Except for one key problem: the Facebook tweaks were not done to increase the number of choices for Facebook users. It was out of a concern that ‘that exposure to friends’ negativity might lead people to avoid visiting Facebook’.
Every single decision that a person makes while creating technology has to be a considered one, because of the impact that it could have on thousands, even millions of people. Even design decisions.
So, then, how is technology actually being a force for good in parts of the world that perhaps many of us are not familiar with? Some of my favourites include Project Mudra, Gravity Light, Literacy Bridge and Nextdrop.
These are all examples of technology being used in a very considered manner, to ‘increase the number of choices for people’ as Kevin Kelly says.
Technology also connects people in ways that I find it very difficult to put a value on. Ada’s List started 2 years ago as an online space for women to ask questions, hire other women, get advice – things that many of us in an industry dominated by men don’t always have access to. And it is making a difference. To many of our members, it helps them stay connected to a larger community they didn’t have access to before.
I’m particularly glad that this conference is examining technology as a force for good because we’re doing so in an environment where billions of dollars in venture capital investment is being poured into startups every single day, many of them not really acting as a force for good – or positive action in any way. Instead it’s become all about the money. A couple of months ago, a VC called Maciej Ceglowski wrote an excellent thesis on why this might be, and these words in particular are really relevant to this conference. He said:
Investing has become the genteel occupation of our gentry, like having a country estate used to be in England. It’s a class marker and a socially acceptable way for rich techies to pass their time.
Gentlemen investors decide what ideas are worth pursuing, and the people pitching to them tailor their proposals accordingly.
The companies that come out of this are no longer pursuing profit, or even revenue. Instead, the measure of their success is valuation—how much money they’ve convinced people to tell them they’re worth.
There’s an element of fantasy to the whole enterprise that even the tech elite is starting to find unsettling.

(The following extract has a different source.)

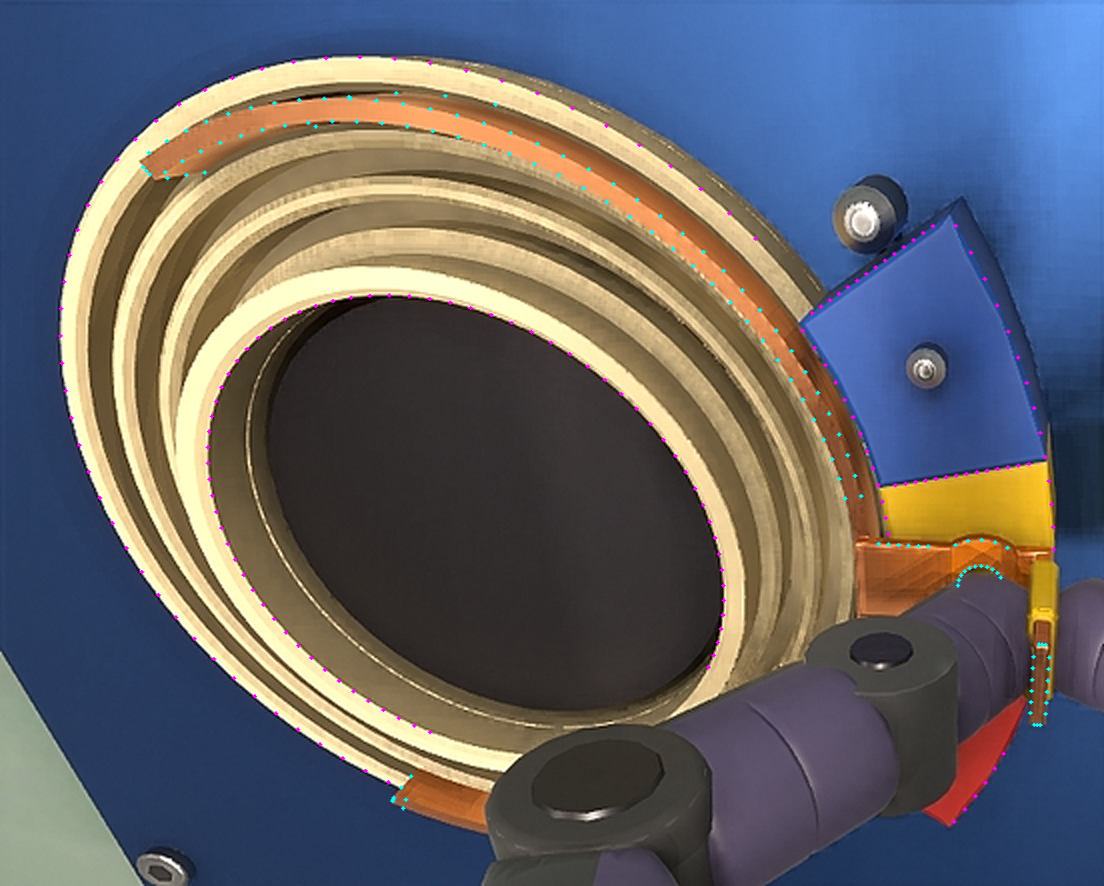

That’s pretty worrisome. And it means that all of us sitting here today, as men and women working in technology, need to think about this seriously. If it is so easy to make unmindful things, we need to commit – strongly – to using technology as a force for good. To ask for this from the people around us, the people we work for and with. And ultimately, to help create a society that works better for us, and for our future generations.
Thank you.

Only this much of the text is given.